The Z/EG reporter was generated by cloning the LacZ (β-galactosidase) and EGFP sequences into a tandem LoxP-containing vector (pCAG-loxPSTOPloxP-ZsGreen, Addgene 51269).
The p21-P2A-mScarlet cassette was synthesized as gBlock (Integrated DNA Technologies) and cloned into pAAV:cTNT::Luciferase (Addgene 69915) through NheI and NotI digestion.

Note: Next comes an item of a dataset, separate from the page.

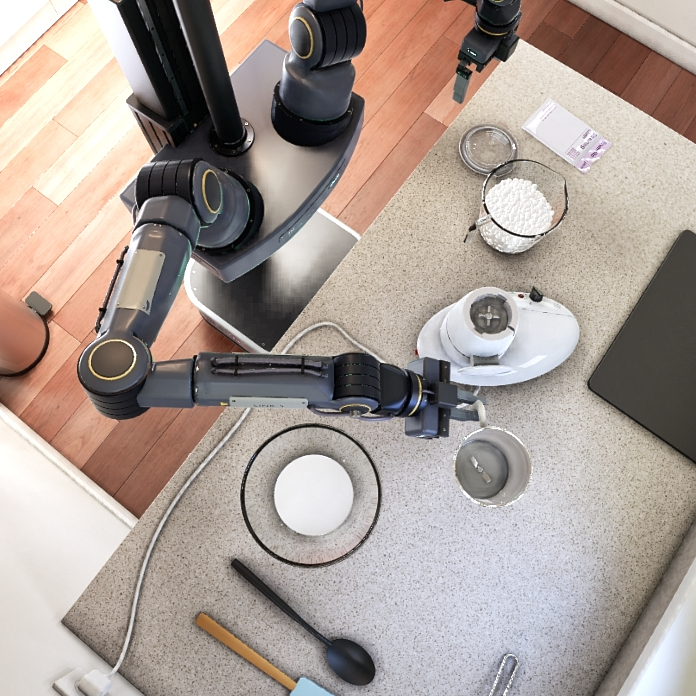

Production and purification of recombinant AAV vectors
AAV vectors were produced at the AAV Vector Unit Facility at the International Centre for Genetic Engineering and Biotechnology (ICGEB) Trieste. In brief, infectious AAV6 and AAV9 vector particles were produced in human embryonic kidney HEK293T cells by co-transfecting each vector plasmid together with either one packaging plasmid expressing AAV capsid proteins and adenovirus helper proteins (pDF6, PlasmidFactory) for AAV667 or p5E18-VD2/9 (provided by J. M. Wilson) and pHelper (Cell-Biolabs) for AAV968. Viral stocks were obtained by CsCl gradient centrifugation. Recombinant AAV titers, determined by measuring the copy number of viral genomes, were in the range of 1 × 1012 to 1 × 1013 genome copies per ml.
Cell lines
C2C12 myoblast cells (ATCC CRL-12772) were cultured in Dulbecco’s modified Eagle medium (DMEM) with 1 g l−1 glucose (Gibco) and 20% fetal bovine serum (FBS; Gibco). To induce differentiation, the medium was changed to DMEM with 1% horse serum (Life Technologies). U-2 OS cells (ATCC HTB-96) were cultured in DMEM with 1 g l−1 glucose and 10% FBS. Cells were transfected using FuGENE HD transfection reagent (Promega). The optimized ratio of plasmid DNA:lipids was 1:3 and 1:3.5 for C2C12 and U-2 OS, respectively. The complexes were formed in Opti-MEM medium (Gibco). C2C12 myotubes were transduced with AAV6 vectors at a multiplicity of infection of 1 × 104 viral genomes (v.g.) per cell.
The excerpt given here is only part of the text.